C’est au XIIe siècle que la cheminée, succédant au foyer central sans conduit, s’impose. Aussitôt, tout un imaginaire symbolique se construit autour de cette ouverture vers les cieux, voie de communication entre la Terre et le Ciel, entre les hommes et les esprits.
Les croyances populaires en feront une rampe de lancement pour les sorcières, incapables de sortir par les portes et les fenêtres, ou une voie de pénétration dans les maisons : le Père Noël et la Befana des petits Italiens sauront s’en souvenir. Dans les contes, la littérature fantastique et le cinéma, la cheminée est souvent révélatrice des profondeurs de notre inconscient collectif, de nos aspirations ou de nos peurs secrètes.

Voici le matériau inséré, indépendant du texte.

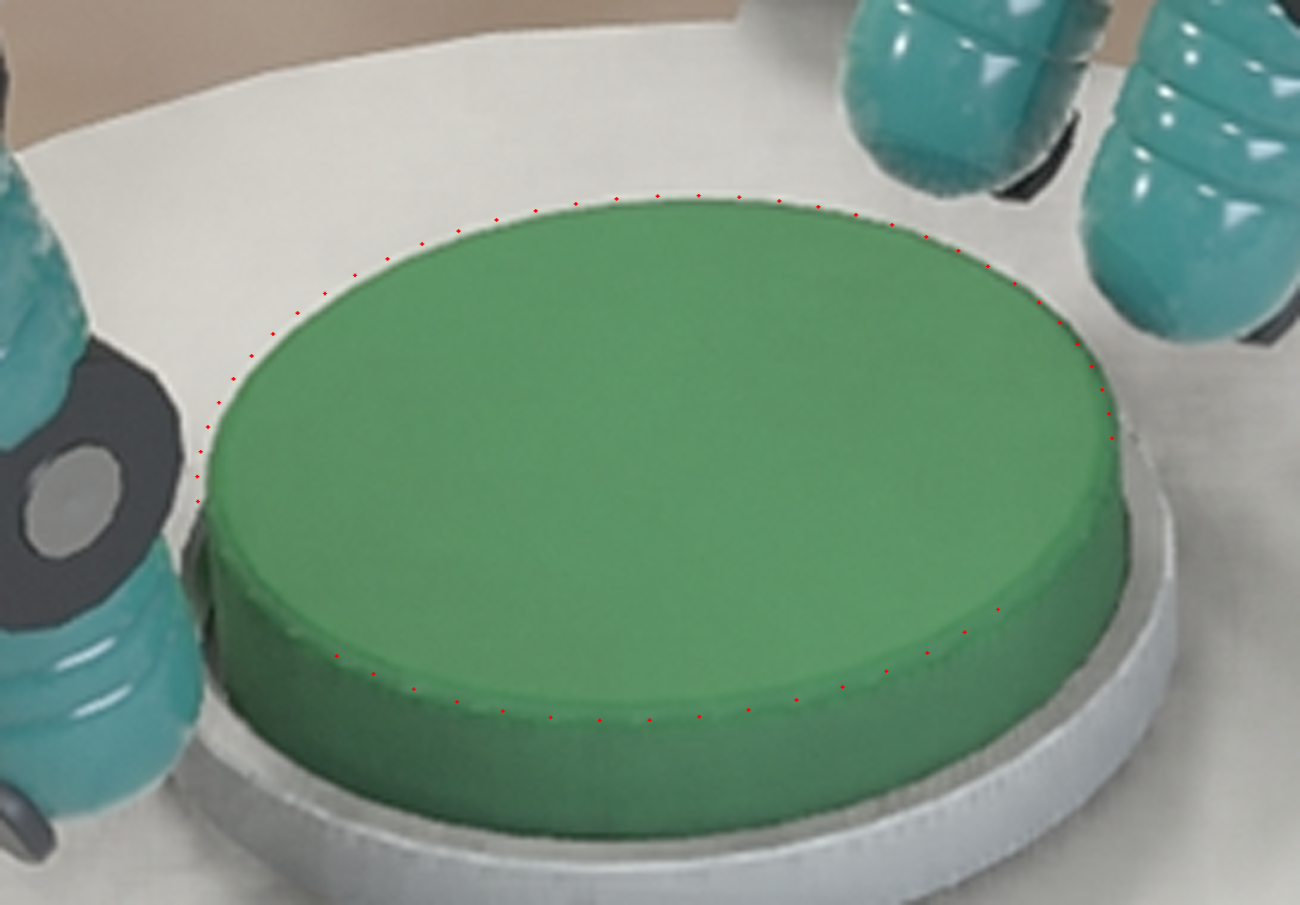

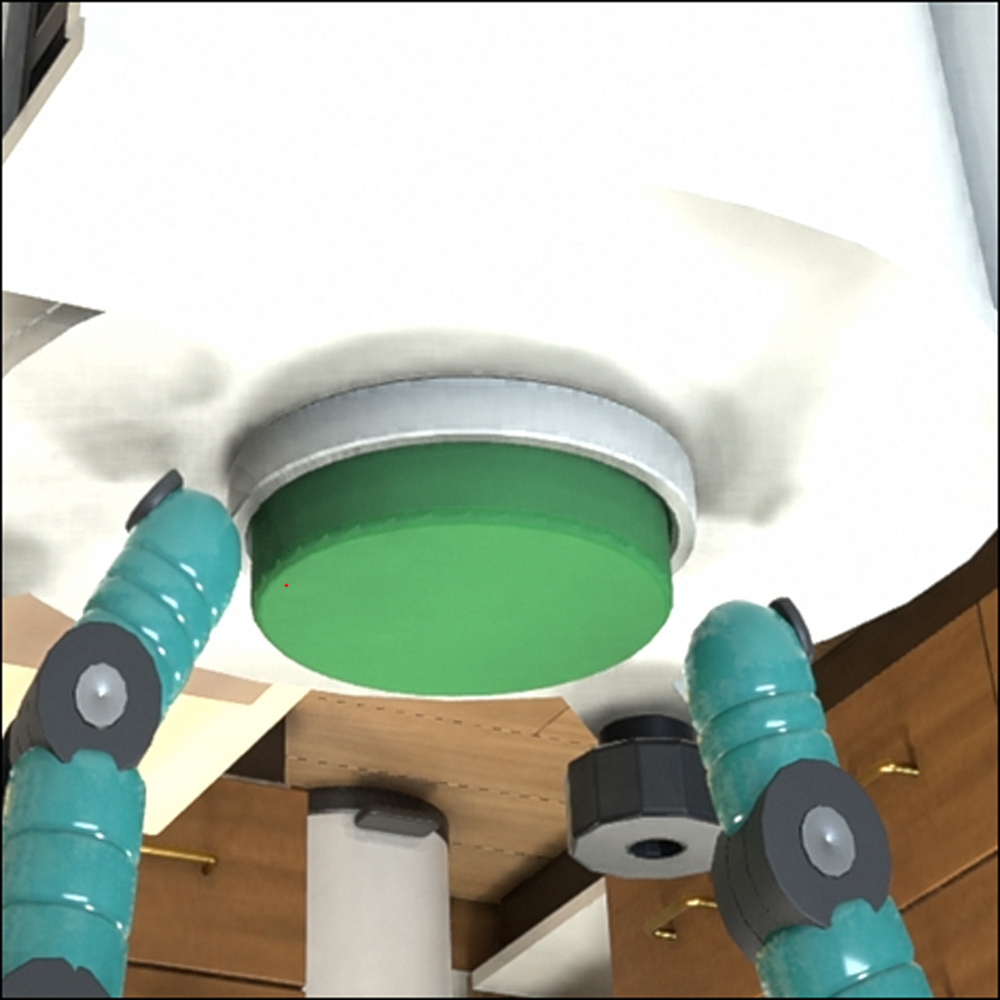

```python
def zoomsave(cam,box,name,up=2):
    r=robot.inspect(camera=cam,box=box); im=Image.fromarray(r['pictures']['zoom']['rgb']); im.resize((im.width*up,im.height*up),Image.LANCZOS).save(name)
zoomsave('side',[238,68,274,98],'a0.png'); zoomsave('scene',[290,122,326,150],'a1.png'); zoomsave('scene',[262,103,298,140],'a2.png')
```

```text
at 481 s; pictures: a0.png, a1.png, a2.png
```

Si elle reste purement utilitaire à la campagne, la ville et les châteaux la chargent rapidement de significations supplémentaires. Ainsi, à la Renaissance, la cheminée qui rassemble autour d’elle toute la maisonnée devient un signe extérieur de puissance : peinte, sculptée, blasonnée, elle se fait volontiers monumentale. À partir du XVIIIe siècle, elle est un symbole ambivalent de l’industrialisation : érigée vers le ciel comme pour en chasser les occupants, elle porte l’ambition des hommes et leur soif de dominer la nature. Le XXe siècle aura raison de cet orgueil, et nombre de cheminées d’usine seront jetées bas.
Le sens premier, et humain, du foyer peut alors être retrouvé dans l’acte fondateur de toute sociabilité : le partage du repas auprès d’un lieu magique et alchimique qui assure à la fois chaleur, protection et transformation des aliments. C’est peut-être autour de la cheminée que se rencontrent les dieux et les hommes.